2010-09-08 Thread tf28373
I strongly agree. This is the moment when Ulcer Performance Index steps in - 
check this one out, since it is based on measuring risk in the terms of 
drawdown regarding its duration. By the way thanks for your comments about 
Omega - it seems that on the one hand AIRAP can add something positive into 
system performance analysis, on the other - it has some drawbacks. 

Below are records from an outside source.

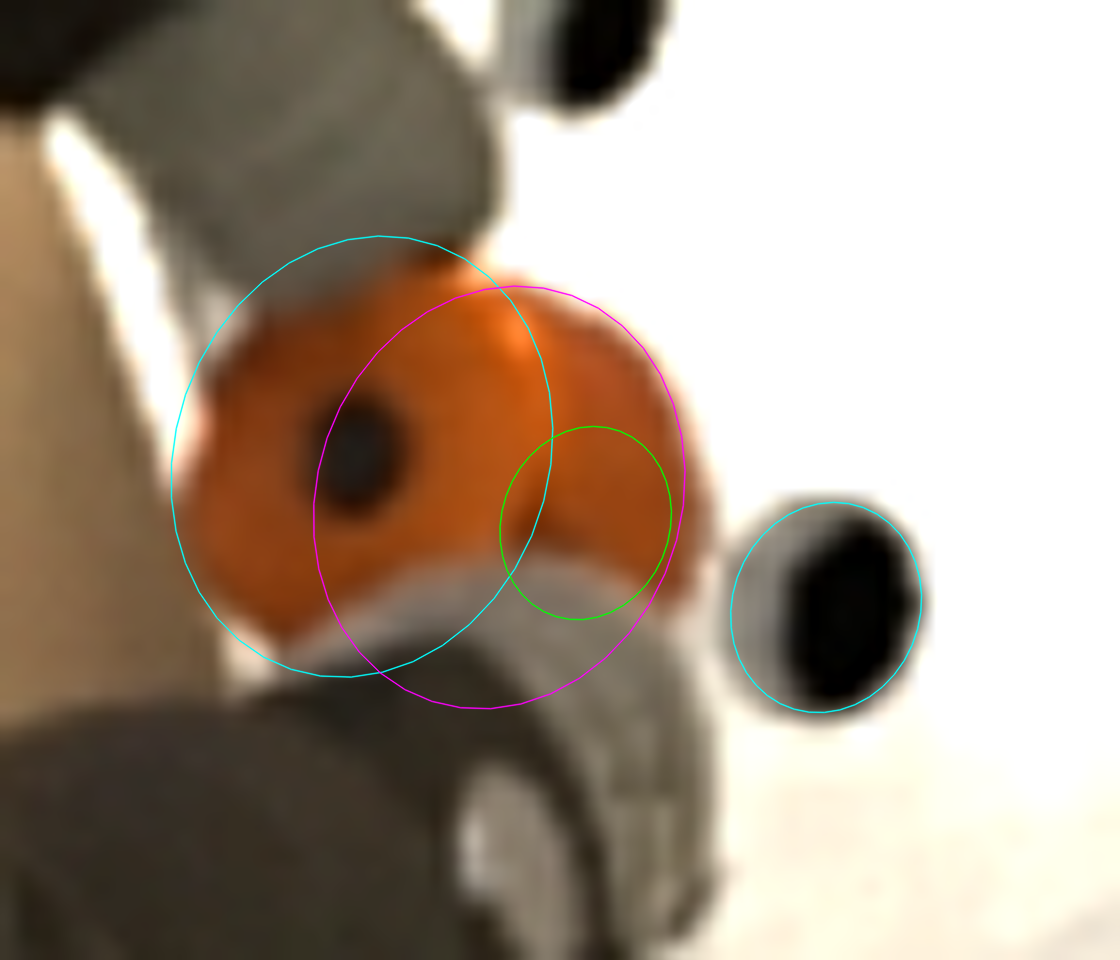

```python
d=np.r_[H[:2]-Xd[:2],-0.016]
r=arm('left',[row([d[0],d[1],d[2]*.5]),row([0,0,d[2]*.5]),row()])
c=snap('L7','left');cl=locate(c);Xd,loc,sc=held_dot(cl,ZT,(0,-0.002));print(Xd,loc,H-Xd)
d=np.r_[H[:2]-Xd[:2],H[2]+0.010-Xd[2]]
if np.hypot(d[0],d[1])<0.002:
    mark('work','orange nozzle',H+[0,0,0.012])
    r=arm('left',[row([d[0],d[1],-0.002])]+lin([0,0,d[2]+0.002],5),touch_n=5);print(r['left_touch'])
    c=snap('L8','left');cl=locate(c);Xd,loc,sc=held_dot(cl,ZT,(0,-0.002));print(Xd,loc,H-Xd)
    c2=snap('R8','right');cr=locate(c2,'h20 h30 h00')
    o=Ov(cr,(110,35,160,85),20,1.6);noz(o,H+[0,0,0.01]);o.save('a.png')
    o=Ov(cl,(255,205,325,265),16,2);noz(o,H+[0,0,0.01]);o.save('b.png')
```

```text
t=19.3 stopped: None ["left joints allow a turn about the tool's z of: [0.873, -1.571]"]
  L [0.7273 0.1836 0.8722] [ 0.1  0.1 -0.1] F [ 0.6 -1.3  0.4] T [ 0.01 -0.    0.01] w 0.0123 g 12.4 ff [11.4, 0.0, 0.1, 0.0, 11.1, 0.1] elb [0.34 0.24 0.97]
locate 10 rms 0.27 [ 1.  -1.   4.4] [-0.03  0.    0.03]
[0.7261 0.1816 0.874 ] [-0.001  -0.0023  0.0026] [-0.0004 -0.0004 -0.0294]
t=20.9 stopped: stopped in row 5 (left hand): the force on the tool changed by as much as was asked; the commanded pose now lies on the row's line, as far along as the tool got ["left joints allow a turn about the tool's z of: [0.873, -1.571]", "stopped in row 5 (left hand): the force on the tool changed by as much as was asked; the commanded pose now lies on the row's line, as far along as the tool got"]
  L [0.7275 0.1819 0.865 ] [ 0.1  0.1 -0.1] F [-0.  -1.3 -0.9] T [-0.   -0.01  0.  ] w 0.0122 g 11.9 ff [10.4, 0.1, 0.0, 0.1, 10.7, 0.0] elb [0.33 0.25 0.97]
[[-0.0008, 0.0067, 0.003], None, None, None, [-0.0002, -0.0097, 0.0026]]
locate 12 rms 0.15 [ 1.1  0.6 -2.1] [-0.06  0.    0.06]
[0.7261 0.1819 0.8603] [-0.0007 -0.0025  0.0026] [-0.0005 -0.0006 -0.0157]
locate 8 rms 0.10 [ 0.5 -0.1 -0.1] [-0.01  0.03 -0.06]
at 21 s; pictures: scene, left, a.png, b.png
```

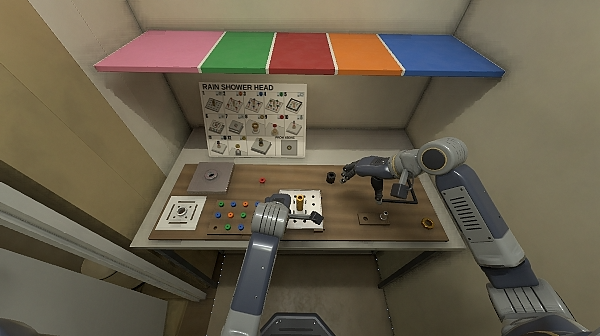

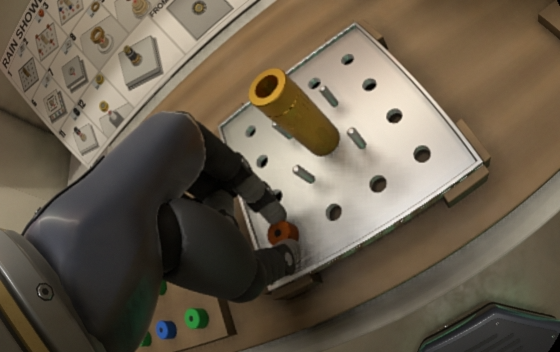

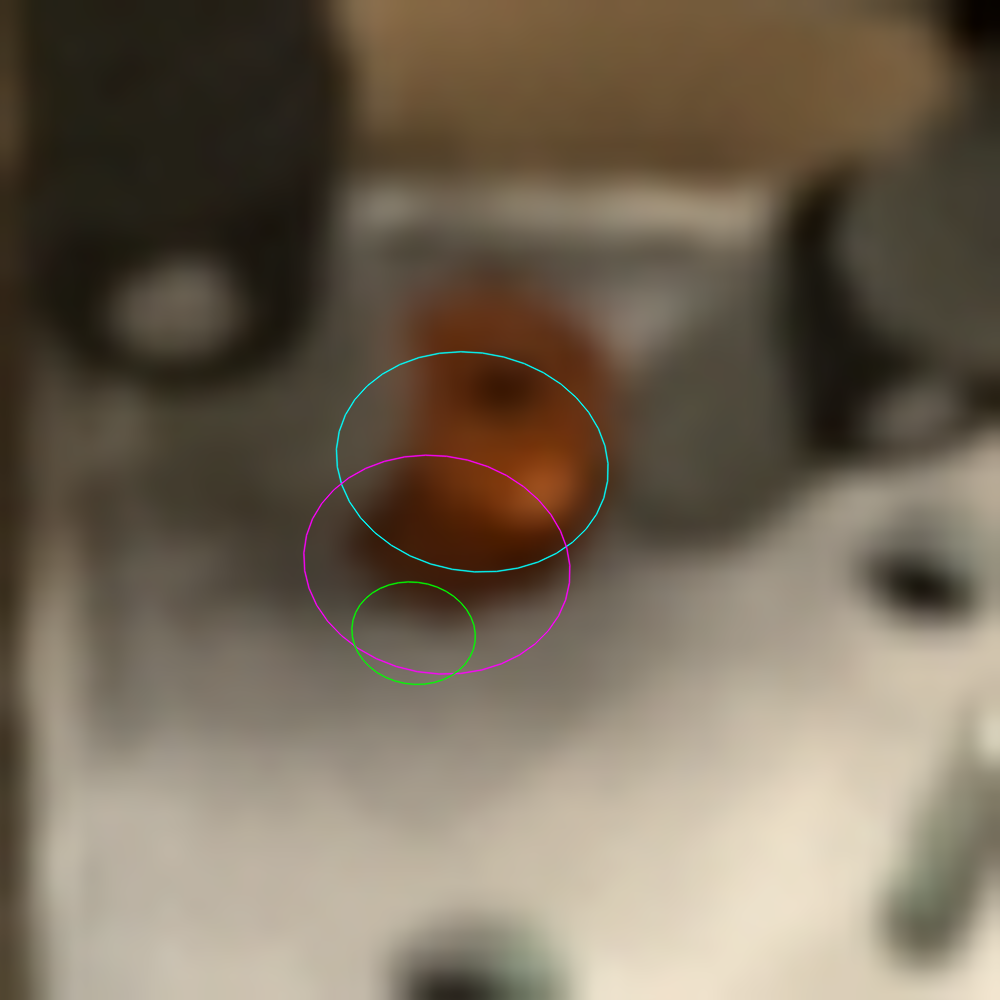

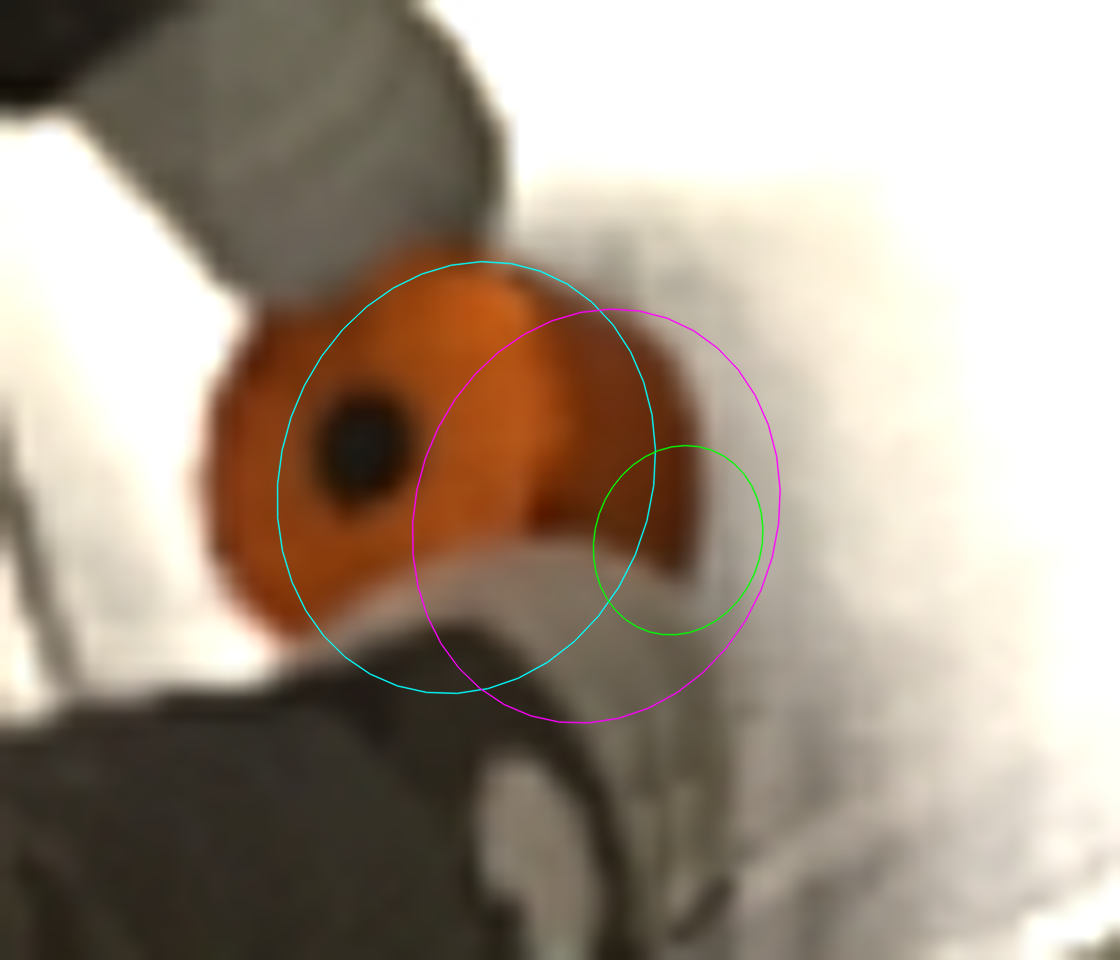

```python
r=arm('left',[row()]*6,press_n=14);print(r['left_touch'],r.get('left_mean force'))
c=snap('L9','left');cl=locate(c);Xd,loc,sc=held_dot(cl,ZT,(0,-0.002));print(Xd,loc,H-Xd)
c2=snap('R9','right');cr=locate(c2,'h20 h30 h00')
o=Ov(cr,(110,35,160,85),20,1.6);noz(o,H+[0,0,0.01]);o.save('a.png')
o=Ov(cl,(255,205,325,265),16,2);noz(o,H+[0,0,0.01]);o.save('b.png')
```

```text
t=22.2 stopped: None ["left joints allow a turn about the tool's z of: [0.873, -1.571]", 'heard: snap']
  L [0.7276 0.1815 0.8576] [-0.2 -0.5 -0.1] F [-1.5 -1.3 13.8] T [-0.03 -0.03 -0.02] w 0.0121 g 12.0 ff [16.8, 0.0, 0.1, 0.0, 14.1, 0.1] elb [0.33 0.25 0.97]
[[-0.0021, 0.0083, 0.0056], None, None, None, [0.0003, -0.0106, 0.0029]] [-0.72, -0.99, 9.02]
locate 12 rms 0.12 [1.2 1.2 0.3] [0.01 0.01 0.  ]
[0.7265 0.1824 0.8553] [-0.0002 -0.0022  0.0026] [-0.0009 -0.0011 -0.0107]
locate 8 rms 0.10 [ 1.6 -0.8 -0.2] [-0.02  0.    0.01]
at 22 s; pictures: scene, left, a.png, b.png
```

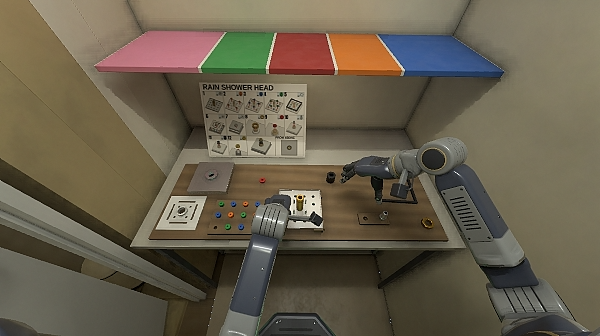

Anyway my mind is still overoccupied by the idea of deriving the system virtues 
and equity line features from simple mean - deviation analysis (together with 
using such indicators like profit factor, power factor, expectation). Have you 
ever ponder on this one?

--- In amibroker@yahoogroups.com, sdwcyberdude scwalker1...@... wrote:

 Tomasz,
 
 I also use and see value in the Max DD, however, I believe it is should only 
 be a secondary measure.
 
 Think of a 10 year backtest.  System X has 1 drawdown of 30% (max), and many 
 small drawdown never exceeding 5%.   System Y has 1 drawdown of 25% (max), 
 and 10+ other drawdowns between 20 and 23%.
 
 Which system is more stable?  I will invest risk capital in System X, which 
 has the higher max drawdown, but much fewer drawdowns of depth.
 
 I would love to have a measure of drawdown that more directly and intuitively 
 measures the depth and frequency of drawdowns per unit of time.   Correlation 
 of the equity curve also gets at that point.
 
 Regarding the Omega, I am relying on a friend who studied both the advanced 
 math and models and uncover significant concerns with the Omega (I seem to 
 recall in was bias issues around skewness and kurtosis, but I might be 
 wrong), however it was unpublished work for hedge funds.  He also developed a 
 proprietary alternative.  Sorry I can't be more helpful on that one.
 
 Kind Regards,
 Scott
 
 --- In amibroker@yahoogroups.com, tf28373 tomfid@ wrote:
 
  Hi Scott
  
  Thanks for response. I agree that the Sortino ratio is a kind of solution 
  to the typical Sharp ratio disadvantages (like penalization  high moments, 
  which for me is irrational). Nevertheless, there is no max dd taken into 
  account, which confuses me a bit. However, I might be too devoted to this 
  risk measure (max dd) - what do you think? Is mean and its variance 
  better/sufficient values as far as the characteristics of equity line is 
  considered? (This is what brain123 was supporting in many discussions.)
  
  One should be careful if it is built upon the Omega, which I believe 
  introduces other problems.
  
  That is an interesting point - can you elaborate a bit on this one? In fact 
  I was hoping to get this kind of information when starting this thread as - 
  frankly speaking -  I don't feel familiar with plain maths enough to 
  analyse it...
  
  Looking forward to your response.
  Regards
  Tomasz
  
  --- In amibroker@yahoogroups.com, sdwcyberdude scwalker1986@ wrote:
  
   Tomasz,
   
   Thanks for raising this question (and for the good work you do).
   
   The Sortino Ratio is a well regarding improvement upon the Sharpe; I urge 
   you to consider adding the Sortino to the base metric array.  Is there a 
   reason you passed on it earlier?
   
   The Sharpe ratio has a lot of problems and I was not familiar with the 
   AIRAP.  One should be careful if it is built upon the Omega, which I 
   believe introduces other problems.
   
   Regards,
   Scott
   
   --- In amibroker@yahoogroups.com, tf28373 tomfid@ wrote:
   

Hello everyone

I have been working on the choose of fitness function following the
Howard Bundy's advices in his Quantitative Trading Systems and come
across M. Sharma's Alternative Investments Risk Adjusted Performance
(AIRAP).

The equation of it is as following:

AIRAP =  [ E pi*(1+TRi)(1-c) ] 1/(1-c) - 1,

where  TRi - ith period total fund return (in my opinon it can also be
ith trade net return), c - risk aversion parameter (author suggests to
set its value to c=4), i=1,...,N - number of periods (as for me it can
be number of trades),  pi - the probability of the ith period's total
return (according to the author it can be replaced with 1/N). (For
futher information please check this working paper:
http://www.intelligenthedgefundinvesting.com/pubs/rb-ms01.pdf
http://www.intelligenthedgefundinvesting.com/pubs/rb-ms01.pdf .)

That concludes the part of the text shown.